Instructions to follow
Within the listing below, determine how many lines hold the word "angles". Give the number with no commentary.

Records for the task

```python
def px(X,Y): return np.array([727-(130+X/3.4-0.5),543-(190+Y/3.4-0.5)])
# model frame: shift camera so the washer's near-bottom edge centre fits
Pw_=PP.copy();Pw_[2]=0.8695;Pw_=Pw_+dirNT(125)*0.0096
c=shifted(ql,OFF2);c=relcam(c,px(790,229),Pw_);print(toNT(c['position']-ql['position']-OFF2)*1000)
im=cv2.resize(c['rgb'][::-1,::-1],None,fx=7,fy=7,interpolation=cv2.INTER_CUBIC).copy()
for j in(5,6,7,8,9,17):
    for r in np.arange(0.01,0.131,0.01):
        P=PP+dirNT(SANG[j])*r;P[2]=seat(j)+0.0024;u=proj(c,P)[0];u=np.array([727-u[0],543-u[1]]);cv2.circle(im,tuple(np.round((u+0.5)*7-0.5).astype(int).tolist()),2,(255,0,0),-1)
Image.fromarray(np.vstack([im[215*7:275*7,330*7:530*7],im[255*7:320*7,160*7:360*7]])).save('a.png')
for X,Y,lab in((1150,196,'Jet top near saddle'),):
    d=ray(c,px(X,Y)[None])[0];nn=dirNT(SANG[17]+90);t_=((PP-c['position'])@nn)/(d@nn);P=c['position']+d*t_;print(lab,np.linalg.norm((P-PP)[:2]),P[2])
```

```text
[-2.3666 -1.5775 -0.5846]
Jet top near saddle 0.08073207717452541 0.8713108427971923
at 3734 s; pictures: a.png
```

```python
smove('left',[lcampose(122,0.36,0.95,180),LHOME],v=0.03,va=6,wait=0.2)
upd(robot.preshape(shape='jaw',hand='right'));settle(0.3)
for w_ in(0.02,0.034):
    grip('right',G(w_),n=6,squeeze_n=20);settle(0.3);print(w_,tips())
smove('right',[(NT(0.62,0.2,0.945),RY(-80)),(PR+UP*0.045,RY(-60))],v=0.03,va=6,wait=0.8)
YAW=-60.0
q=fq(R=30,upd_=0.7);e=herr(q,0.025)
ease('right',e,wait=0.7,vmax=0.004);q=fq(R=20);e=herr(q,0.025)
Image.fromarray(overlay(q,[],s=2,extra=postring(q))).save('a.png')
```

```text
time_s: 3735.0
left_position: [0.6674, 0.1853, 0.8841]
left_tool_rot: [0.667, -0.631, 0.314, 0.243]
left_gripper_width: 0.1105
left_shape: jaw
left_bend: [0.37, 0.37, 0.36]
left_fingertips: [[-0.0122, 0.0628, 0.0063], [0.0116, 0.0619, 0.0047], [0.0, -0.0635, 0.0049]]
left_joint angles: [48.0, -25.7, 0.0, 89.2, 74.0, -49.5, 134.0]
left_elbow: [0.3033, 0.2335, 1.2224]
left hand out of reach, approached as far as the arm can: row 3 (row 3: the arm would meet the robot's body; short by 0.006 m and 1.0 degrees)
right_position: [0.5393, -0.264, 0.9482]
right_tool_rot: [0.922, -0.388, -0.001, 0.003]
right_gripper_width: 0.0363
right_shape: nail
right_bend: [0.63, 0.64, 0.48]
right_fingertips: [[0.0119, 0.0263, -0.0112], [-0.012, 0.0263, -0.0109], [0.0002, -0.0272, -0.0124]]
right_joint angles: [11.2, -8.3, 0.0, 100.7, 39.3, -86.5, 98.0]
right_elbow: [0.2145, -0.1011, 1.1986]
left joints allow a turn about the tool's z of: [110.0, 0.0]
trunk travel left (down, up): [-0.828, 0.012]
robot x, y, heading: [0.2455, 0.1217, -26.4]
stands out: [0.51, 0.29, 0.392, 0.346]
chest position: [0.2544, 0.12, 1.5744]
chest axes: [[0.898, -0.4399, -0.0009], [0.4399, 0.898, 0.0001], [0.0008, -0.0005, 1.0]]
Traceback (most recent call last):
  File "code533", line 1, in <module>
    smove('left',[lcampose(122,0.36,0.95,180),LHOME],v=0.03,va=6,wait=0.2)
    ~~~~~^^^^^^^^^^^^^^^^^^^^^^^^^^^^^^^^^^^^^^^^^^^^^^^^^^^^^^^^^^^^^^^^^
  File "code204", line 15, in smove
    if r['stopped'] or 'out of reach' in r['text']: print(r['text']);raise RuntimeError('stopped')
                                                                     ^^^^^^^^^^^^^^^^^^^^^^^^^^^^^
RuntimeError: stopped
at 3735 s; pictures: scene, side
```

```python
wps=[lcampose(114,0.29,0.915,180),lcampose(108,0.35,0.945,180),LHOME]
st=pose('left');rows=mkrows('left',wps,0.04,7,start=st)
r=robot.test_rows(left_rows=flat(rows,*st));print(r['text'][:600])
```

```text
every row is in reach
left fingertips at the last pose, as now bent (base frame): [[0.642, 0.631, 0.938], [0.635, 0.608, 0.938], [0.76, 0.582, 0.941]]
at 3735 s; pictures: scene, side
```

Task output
2